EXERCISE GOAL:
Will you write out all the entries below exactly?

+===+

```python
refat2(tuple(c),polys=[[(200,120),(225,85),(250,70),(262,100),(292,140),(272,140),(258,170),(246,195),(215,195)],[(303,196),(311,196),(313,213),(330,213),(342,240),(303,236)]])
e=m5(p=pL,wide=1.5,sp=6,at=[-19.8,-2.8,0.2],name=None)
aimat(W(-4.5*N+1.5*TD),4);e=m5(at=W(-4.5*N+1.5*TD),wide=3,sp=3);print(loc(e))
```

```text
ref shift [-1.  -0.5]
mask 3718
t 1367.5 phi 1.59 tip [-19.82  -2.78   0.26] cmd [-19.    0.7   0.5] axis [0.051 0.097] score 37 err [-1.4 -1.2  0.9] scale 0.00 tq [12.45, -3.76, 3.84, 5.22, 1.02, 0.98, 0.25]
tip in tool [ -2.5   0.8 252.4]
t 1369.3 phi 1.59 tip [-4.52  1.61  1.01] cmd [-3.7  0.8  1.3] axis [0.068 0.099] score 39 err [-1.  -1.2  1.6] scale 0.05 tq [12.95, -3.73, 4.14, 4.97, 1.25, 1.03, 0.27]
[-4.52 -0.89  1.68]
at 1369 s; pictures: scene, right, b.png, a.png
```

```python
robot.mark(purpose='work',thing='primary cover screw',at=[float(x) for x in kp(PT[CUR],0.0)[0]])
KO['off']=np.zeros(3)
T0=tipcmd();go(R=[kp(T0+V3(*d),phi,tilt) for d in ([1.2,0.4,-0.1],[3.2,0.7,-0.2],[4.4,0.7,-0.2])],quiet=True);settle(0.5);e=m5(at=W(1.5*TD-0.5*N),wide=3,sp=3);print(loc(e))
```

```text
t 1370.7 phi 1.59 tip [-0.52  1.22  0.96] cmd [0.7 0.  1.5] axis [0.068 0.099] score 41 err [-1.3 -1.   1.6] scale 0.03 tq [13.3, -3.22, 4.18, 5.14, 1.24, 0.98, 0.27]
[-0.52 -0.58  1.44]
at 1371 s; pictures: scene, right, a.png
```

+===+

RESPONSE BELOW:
```python
refat2(tuple(c),polys=[[(200,120),(225,85),(250,70),(262,100),(292,140),(272,140),(258,170),(246,195),(215,195)],[(303,196),(311,196),(313,213),(330,213),(342,240),(303,236)]])
e=m5(p=pL,wide=1.5,sp=6,at=[-19.8,-2.8,0.2],name=None)
aimat(W(-4.5*N+1.5*TD),4);e=m5(at=W(-4.5*N+1.5*TD),wide=3,sp=3);print(loc(e))
```

```text
ref shift [-1.  -0.5]
mask 3718
t 1367.5 phi 1.59 tip [-19.82  -2.78   0.26] cmd [-19.    0.7   0.5] axis [0.051 0.097] score 37 err [-1.4 -1.2  0.9] scale 0.00 tq [12.45, -3.76, 3.84, 5.22, 1.02, 0.98, 0.25]
tip in tool [ -2.5   0.8 252.4]
t 1369.3 phi 1.59 tip [-4.52  1.61  1.01] cmd [-3.7  0.8  1.3] axis [0.068 0.099] score 39 err [-1.  -1.2  1.6] scale 0.05 tq [12.95, -3.73, 4.14, 4.97, 1.25, 1.03, 0.27]
[-4.52 -0.89  1.68]
at 1369 s; pictures: scene, right, b.png, a.png
```

```python
robot.mark(purpose='work',thing='primary cover screw',at=[float(x) for x in kp(PT[CUR],0.0)[0]])
KO['off']=np.zeros(3)
T0=tipcmd();go(R=[kp(T0+V3(*d),phi,tilt) for d in ([1.2,0.4,-0.1],[3.2,0.7,-0.2],[4.4,0.7,-0.2])],quiet=True);settle(0.5);e=m5(at=W(1.5*TD-0.5*N),wide=3,sp=3);print(loc(e))
```

```text
t 1370.7 phi 1.59 tip [-0.52  1.22  0.96] cmd [0.7 0.  1.5] axis [0.068 0.099] score 41 err [-1.3 -1.   1.6] scale 0.03 tq [13.3, -3.22, 4.18, 5.14, 1.24, 0.98, 0.27]
[-0.52 -0.58  1.44]
at 1371 s; pictures: scene, right, a.png
```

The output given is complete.